SELF-ESTEEM. PENTINGKAH?
Self-esteem, dalam bahasa Indonesia diartikan mencintai diri sendiri, adalah sebuah pencapaian tertinggi dari usaha untuk berdamai diri sendiri. Bukan hal gampang tentu saja, anda pertama-tama perlu menghadapi masalah, situasi ataupun kondisi apapun yang mempengaruhi kedamaian hidup (atau hati) anda. Seumpama lingkaran setan, masalah yang anda hadapi (mungkin saja) tidak hanya disebabkan oleh faktor tunggal. Untuk mengurainya tentu butuh waktu lama dan pendekatan berbeda.
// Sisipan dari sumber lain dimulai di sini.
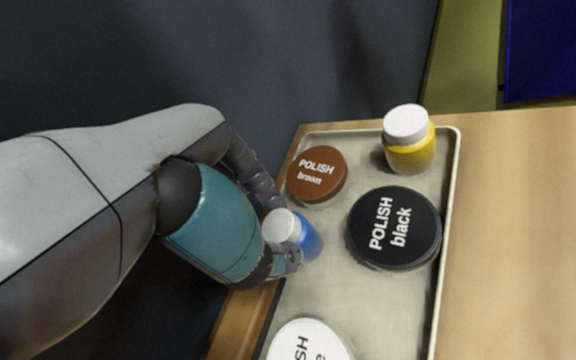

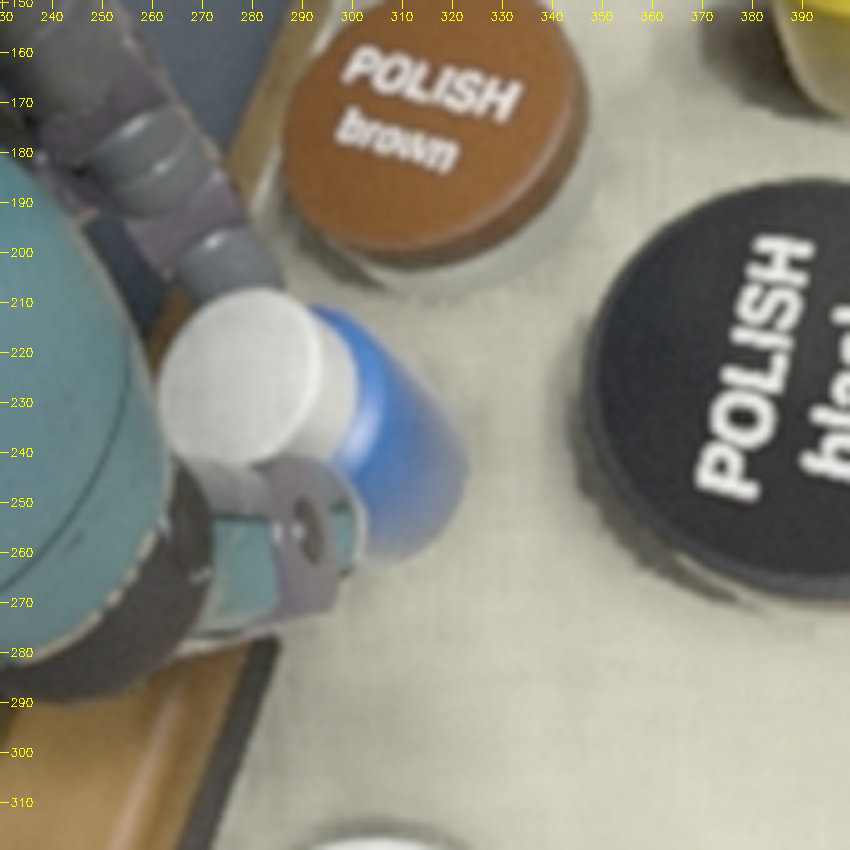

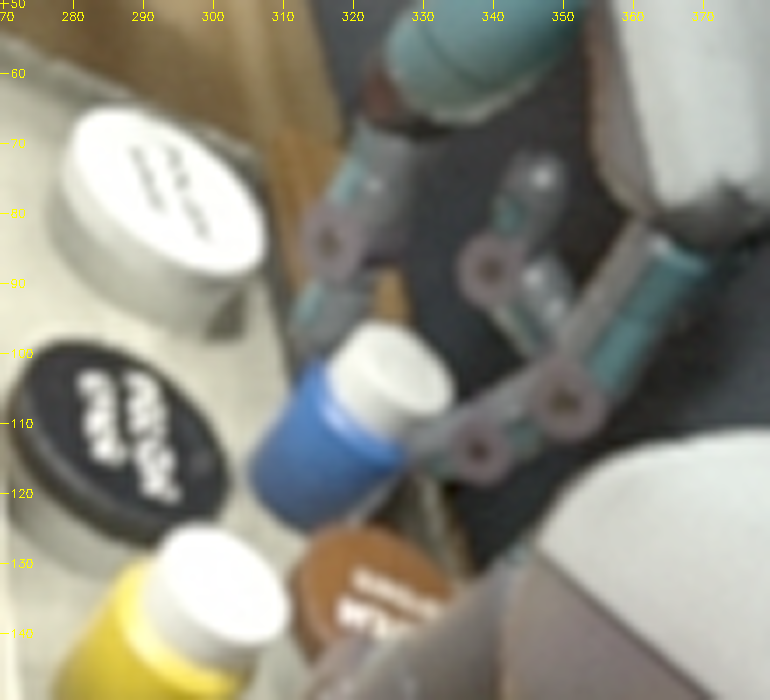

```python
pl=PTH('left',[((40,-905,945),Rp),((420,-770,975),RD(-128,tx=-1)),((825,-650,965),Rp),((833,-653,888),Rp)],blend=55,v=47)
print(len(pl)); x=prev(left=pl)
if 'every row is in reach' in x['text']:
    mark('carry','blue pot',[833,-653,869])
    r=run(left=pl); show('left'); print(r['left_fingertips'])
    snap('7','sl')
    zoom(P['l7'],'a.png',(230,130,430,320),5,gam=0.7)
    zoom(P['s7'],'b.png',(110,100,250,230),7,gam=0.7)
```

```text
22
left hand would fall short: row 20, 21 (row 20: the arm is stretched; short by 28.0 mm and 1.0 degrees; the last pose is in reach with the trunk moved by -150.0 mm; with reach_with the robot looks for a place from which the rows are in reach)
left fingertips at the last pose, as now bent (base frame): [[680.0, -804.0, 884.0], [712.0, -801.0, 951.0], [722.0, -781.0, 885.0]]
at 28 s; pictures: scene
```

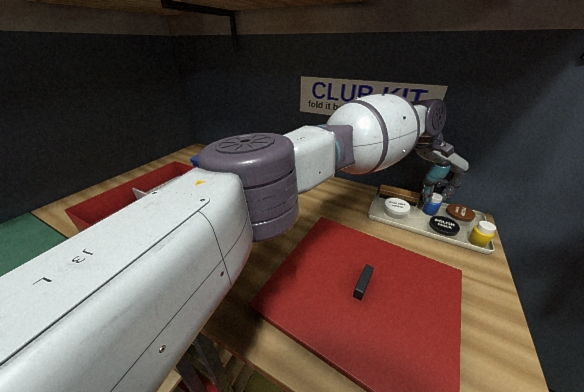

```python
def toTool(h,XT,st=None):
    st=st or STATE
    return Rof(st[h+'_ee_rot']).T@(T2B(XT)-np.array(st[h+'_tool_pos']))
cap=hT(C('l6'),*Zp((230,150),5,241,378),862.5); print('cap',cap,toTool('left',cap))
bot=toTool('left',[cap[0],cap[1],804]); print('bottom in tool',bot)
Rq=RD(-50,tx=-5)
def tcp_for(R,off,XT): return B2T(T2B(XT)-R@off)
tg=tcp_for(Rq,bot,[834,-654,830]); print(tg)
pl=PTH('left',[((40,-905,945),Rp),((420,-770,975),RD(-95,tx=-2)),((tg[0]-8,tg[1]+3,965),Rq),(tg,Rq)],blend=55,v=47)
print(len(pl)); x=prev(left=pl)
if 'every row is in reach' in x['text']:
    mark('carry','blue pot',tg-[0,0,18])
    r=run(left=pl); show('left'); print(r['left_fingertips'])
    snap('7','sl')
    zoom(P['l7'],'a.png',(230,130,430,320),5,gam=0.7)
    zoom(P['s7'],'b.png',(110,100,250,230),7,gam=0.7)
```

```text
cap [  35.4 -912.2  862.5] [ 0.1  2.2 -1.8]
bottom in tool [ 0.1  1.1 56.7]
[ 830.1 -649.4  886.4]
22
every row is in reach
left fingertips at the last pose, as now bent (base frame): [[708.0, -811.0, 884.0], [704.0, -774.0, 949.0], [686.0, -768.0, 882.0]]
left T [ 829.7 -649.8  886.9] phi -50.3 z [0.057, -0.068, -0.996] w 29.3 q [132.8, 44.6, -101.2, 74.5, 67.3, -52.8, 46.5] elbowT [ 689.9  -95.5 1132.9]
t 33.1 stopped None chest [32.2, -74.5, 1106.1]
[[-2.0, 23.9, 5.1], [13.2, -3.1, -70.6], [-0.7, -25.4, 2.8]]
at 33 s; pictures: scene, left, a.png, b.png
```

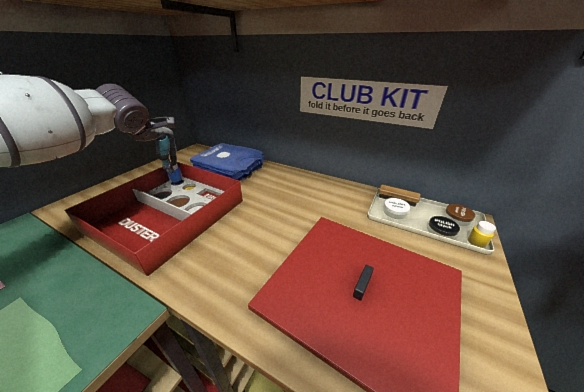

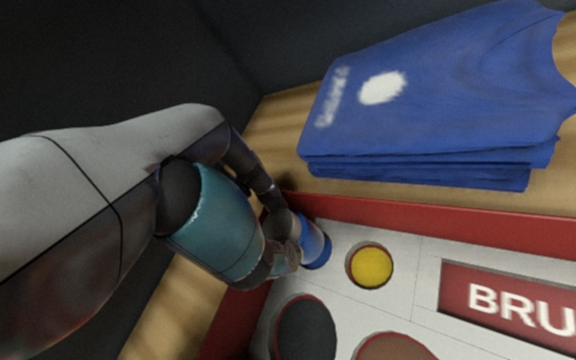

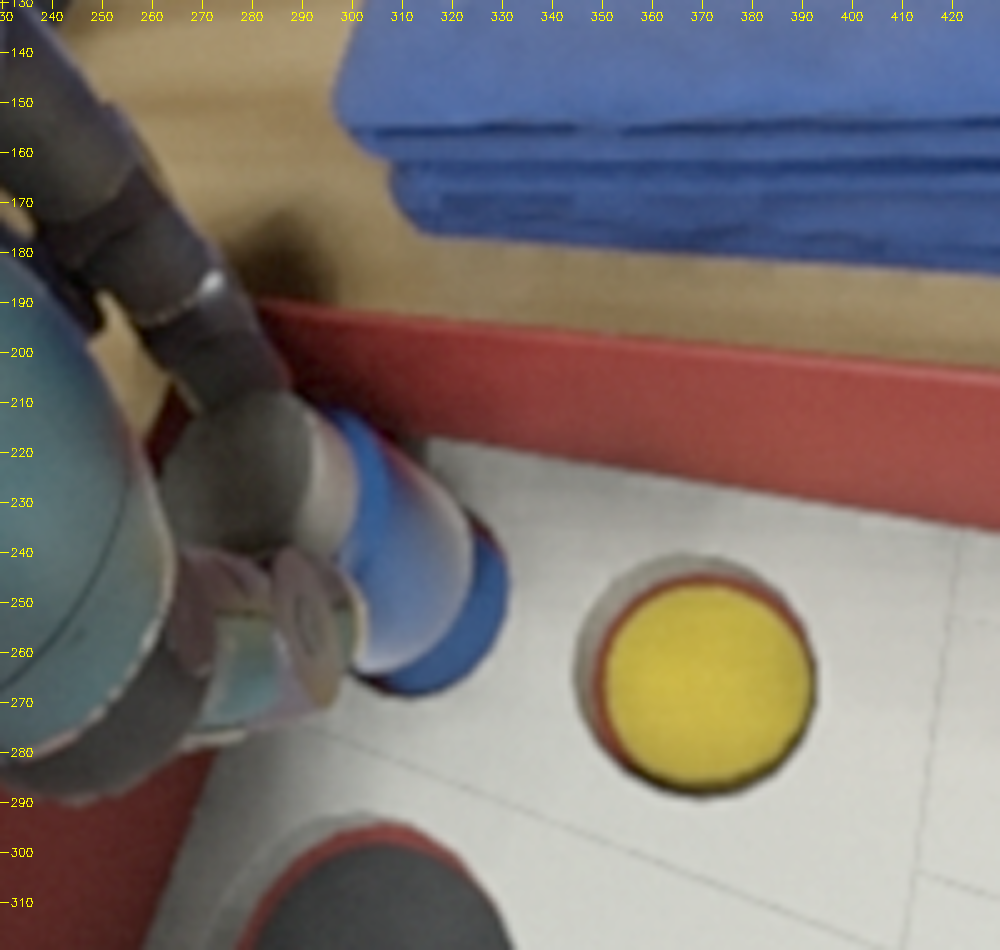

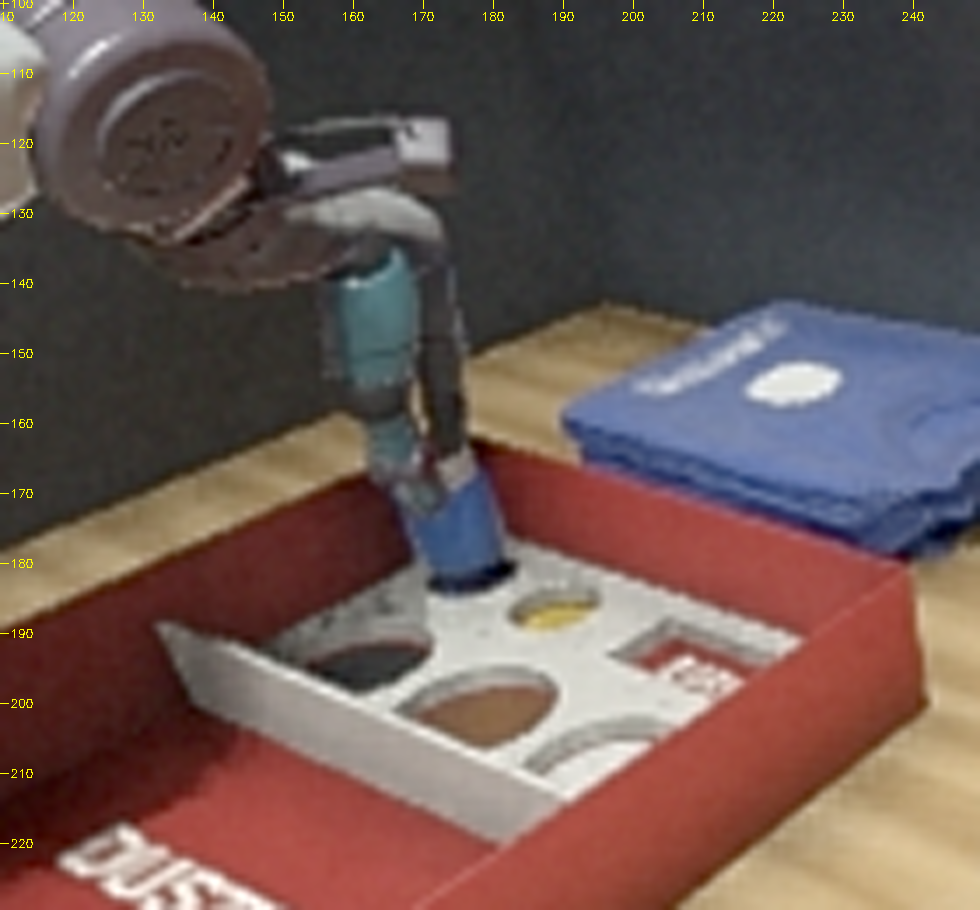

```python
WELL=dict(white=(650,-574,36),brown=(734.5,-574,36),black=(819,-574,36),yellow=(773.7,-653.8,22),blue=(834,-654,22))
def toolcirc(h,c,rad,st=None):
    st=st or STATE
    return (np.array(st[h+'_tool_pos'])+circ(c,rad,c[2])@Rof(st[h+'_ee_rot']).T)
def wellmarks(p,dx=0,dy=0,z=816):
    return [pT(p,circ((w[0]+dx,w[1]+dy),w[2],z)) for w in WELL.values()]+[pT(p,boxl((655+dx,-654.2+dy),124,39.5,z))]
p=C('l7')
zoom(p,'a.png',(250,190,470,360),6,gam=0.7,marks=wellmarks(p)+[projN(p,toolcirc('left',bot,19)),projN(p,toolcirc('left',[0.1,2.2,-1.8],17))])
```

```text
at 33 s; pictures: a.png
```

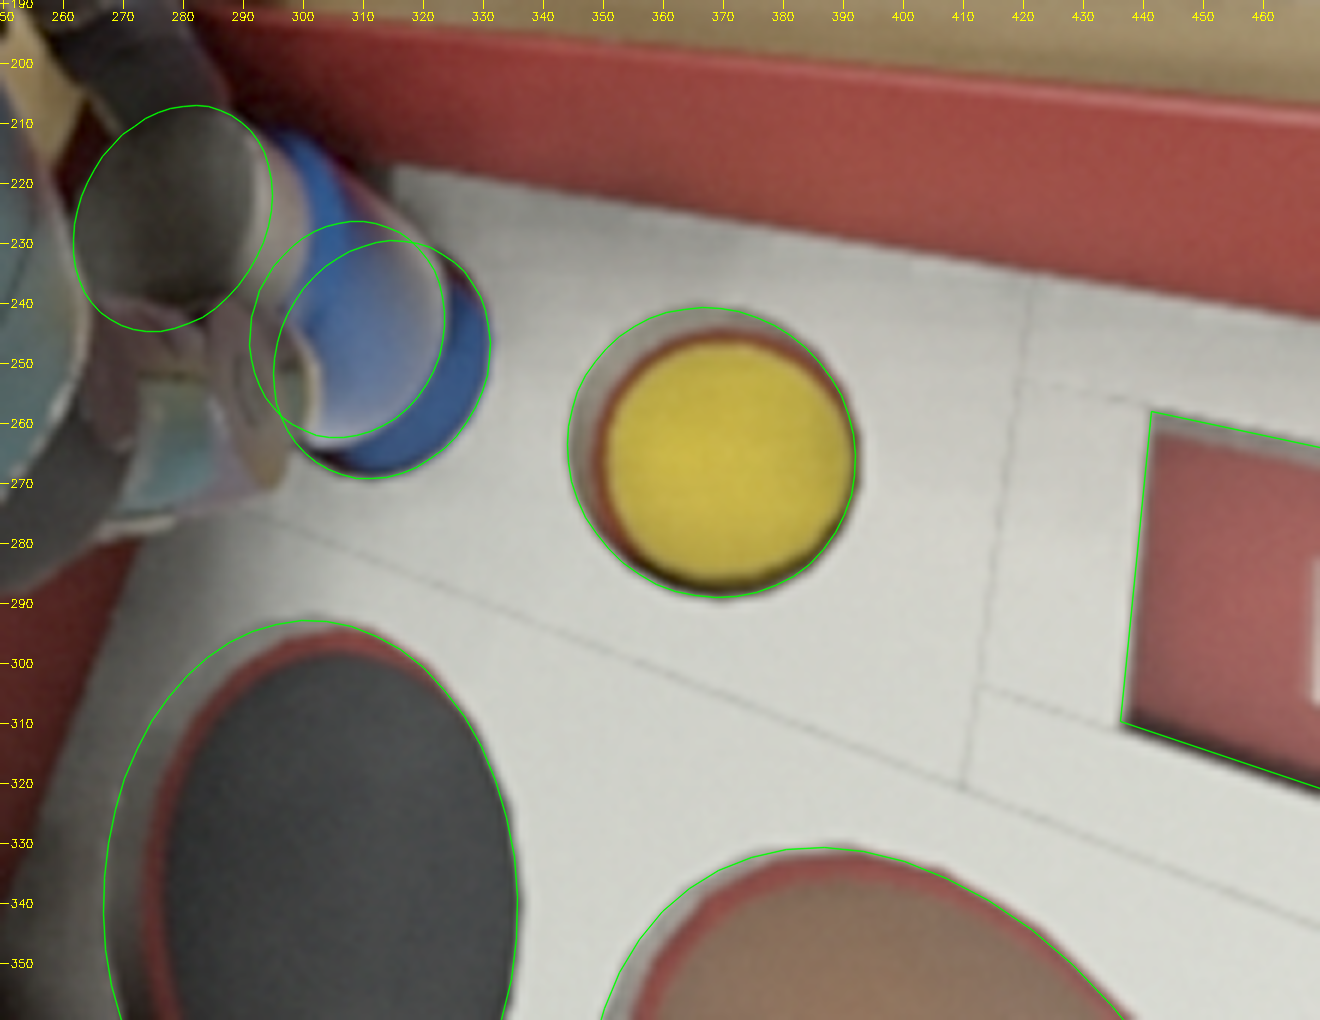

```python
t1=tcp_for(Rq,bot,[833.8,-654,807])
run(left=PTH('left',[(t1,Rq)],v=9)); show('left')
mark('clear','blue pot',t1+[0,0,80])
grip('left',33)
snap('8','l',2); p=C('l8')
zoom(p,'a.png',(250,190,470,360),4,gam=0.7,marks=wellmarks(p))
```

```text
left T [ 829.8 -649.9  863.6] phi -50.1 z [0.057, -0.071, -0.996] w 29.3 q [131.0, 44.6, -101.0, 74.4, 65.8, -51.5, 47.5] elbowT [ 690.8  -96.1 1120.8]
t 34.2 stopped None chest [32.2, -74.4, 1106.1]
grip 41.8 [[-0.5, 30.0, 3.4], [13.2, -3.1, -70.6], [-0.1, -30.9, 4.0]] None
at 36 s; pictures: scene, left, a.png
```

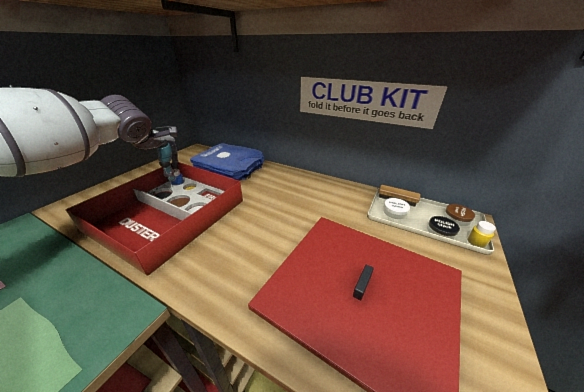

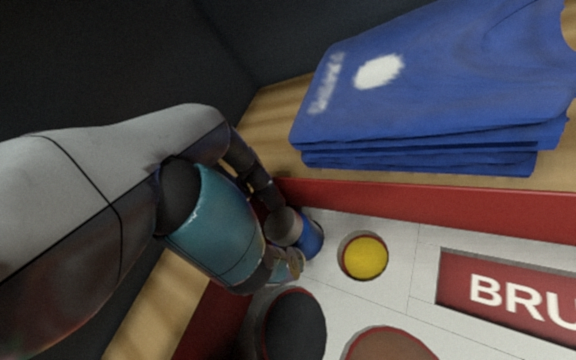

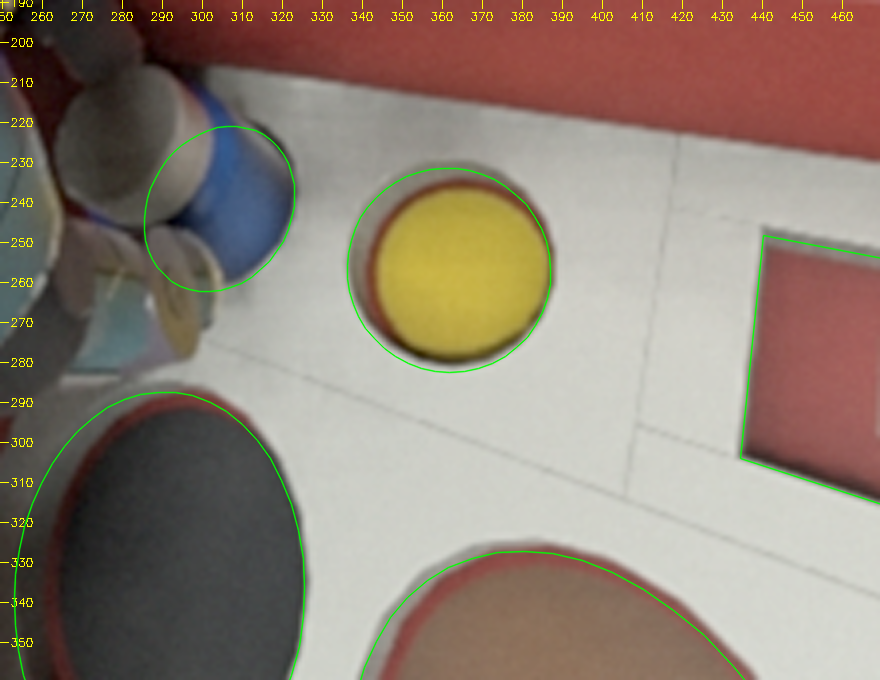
Marilah kita berbicara tentang “masalah” dalam konteks general, tidak hanya merujuk pada satu masalah tertentu, namun tentu saja merujuk pada masalah yang berpengaruh pada kesehatan mental anda, saya dan kita semua.
Lalu pernahkah anda
merasakan ‘overthinking’? Bagi saya
overthinking merujuk pada sebuah kondisi psikologis di mana pikiran kita
berjelajah melampaui ruang dan waktu, bukan hanya merujuk pada “banyak pikiran”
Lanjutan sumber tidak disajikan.